What is more remarkable about his life, as Galloway declares, sufficient to be memorialized? The Roanoke Times, one of the few papers that covered Shifty’s death at the age of 86,wrote of an interview it had done in 2001 with the famous veteran. The article mentions Shifty’s modesty and his story about how he shot a German soldier and what he thought about it years later. The reporter maintains Shifty seemed to understand the tragedy of war in that he said this about his experience: he fought and also hinted at the intrinsic tragedy of combat. "We might have had a lot in common. He might've liked
to fish, you know, he might've liked to hunt," Powers said. "Of course, they were doing what they were supposed to do, and I was doing what I
was supposed to do. "But under different circumstances, we might have been good friends."

The Tri-Cities newspaper also wrote about Shifty, a few days after the heroes’ death, talking of his exploits and quoting his daughter’s remarks about her father’s service to his country. The paper writes that “bravery – and dignity –was a constant, running thread in the life of “Shifty” Powers, both
during and after his life as an Army sharpshooter in the actual “Band of Brothers.”

While in the war, the battles he fought with his Band of Brothers involved brutal combat against the Germany Army in France and Belgium.
Margo Johnson, Shifty’s daughter, was quoted as saying this after her father’s death, “I loved everything about my daddy,” Johnson said. “He
never bragged about what he did in the war. And for a lot of years, he never even talked much about what he did – unless someone asked him
about it.” “But he truly was a hero to me,” Johnson said. “Just like he’d been to the people who know him as a soldier in a [mini-series].”

Galloway believes Shifty is the kind of hero America should remember and memorialize as well. He doesn’t do so within a political camp, either
Democrat or Republican.

The men are marching home from the war in Iraq.  How many will remember their years of valiant sacrifice, in a war some folks question, but all
feel humbly grateful all the same.  How many more will die before those wars are over, before all wars are over.

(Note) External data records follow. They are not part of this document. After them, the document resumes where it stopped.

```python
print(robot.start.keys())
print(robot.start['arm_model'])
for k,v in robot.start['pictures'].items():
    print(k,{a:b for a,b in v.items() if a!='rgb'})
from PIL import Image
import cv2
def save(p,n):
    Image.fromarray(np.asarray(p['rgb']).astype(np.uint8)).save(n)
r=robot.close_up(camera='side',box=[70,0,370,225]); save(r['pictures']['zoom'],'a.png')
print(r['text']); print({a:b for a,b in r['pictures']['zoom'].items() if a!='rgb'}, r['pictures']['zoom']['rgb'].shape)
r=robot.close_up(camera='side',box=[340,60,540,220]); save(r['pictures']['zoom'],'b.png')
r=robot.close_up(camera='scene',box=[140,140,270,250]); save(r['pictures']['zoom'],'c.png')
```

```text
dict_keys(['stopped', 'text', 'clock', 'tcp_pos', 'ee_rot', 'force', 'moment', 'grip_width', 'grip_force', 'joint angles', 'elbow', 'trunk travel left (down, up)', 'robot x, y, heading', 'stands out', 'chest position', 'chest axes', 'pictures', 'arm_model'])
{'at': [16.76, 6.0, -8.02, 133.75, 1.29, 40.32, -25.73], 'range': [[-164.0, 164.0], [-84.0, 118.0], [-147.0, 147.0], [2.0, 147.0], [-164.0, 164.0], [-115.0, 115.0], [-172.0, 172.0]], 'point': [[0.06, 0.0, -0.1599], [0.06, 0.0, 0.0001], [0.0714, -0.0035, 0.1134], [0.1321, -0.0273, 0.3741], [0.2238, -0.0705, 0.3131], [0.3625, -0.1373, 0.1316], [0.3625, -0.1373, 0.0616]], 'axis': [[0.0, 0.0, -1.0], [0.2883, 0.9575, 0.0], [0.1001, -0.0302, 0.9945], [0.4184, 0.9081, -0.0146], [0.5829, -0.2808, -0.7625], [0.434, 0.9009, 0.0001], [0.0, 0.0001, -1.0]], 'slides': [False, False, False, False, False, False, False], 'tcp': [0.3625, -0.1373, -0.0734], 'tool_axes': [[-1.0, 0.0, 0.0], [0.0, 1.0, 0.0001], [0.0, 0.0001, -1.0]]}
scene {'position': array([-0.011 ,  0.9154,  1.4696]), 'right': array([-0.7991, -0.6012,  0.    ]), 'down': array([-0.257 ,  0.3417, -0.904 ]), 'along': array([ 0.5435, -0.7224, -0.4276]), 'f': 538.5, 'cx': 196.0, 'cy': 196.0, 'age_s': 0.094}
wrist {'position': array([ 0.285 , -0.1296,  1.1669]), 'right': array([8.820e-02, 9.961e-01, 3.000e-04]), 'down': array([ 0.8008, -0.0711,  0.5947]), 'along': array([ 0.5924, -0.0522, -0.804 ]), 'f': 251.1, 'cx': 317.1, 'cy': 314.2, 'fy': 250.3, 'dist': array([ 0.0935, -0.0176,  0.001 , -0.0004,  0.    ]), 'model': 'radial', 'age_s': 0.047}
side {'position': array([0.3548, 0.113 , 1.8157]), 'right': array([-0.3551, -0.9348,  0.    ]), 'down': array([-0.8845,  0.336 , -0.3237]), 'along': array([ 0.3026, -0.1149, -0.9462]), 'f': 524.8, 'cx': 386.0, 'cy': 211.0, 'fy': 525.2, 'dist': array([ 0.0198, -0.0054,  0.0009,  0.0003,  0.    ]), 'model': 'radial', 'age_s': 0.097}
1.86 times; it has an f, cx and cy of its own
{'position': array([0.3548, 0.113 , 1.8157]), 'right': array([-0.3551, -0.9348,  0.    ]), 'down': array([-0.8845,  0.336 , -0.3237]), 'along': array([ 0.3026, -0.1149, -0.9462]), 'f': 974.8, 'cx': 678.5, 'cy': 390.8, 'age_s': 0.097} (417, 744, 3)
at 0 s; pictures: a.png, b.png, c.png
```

How many "Shifty Powers" are there in the Band of Brothers marching home today and how will the relationships be forged between them in the
future like their fathers before.

The men and women coming home from Iraq are seen in television photos, embracing families at a time when jobs are scarce and the nation is
divided.

But one thing where the nation unifies is with its Band of Brothers, always ready, always standing and devoted to serve, like Shifty Powers who lives on in
the memories of his friends and the man whose name I do not know who died today with his friend on a plane to be there by his side..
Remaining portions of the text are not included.